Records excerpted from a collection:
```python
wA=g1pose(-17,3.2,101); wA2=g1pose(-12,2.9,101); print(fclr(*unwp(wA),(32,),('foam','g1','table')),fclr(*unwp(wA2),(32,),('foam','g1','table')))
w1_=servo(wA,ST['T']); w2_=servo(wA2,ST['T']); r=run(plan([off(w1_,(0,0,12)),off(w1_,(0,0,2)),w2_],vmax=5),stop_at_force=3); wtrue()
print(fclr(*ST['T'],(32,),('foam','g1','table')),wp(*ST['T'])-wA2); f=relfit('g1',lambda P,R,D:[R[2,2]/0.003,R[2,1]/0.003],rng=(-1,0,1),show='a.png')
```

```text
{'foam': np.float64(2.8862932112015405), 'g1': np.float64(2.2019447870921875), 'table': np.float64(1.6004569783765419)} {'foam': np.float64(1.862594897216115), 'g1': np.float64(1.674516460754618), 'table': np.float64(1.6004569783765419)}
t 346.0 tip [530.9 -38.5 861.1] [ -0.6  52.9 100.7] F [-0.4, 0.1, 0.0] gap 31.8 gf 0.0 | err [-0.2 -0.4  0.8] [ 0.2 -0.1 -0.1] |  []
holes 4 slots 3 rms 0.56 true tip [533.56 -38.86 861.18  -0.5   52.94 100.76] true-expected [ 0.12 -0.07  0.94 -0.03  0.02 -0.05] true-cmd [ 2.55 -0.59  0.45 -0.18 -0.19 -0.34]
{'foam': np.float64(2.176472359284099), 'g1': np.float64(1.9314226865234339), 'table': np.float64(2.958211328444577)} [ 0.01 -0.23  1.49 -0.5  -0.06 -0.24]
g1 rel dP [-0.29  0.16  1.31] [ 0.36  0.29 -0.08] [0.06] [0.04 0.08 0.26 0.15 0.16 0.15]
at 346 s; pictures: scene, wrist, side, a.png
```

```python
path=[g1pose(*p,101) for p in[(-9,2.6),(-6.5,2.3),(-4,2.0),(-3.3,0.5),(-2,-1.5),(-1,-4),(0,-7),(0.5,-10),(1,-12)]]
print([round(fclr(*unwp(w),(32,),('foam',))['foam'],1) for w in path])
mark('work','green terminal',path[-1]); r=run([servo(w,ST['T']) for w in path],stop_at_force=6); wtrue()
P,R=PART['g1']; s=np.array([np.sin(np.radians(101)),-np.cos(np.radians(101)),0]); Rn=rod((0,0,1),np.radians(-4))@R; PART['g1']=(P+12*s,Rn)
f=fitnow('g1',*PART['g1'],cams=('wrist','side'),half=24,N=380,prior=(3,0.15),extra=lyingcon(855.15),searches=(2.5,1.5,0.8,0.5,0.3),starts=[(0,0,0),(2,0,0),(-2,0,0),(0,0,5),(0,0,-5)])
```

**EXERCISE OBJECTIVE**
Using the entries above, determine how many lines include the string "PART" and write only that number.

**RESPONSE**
2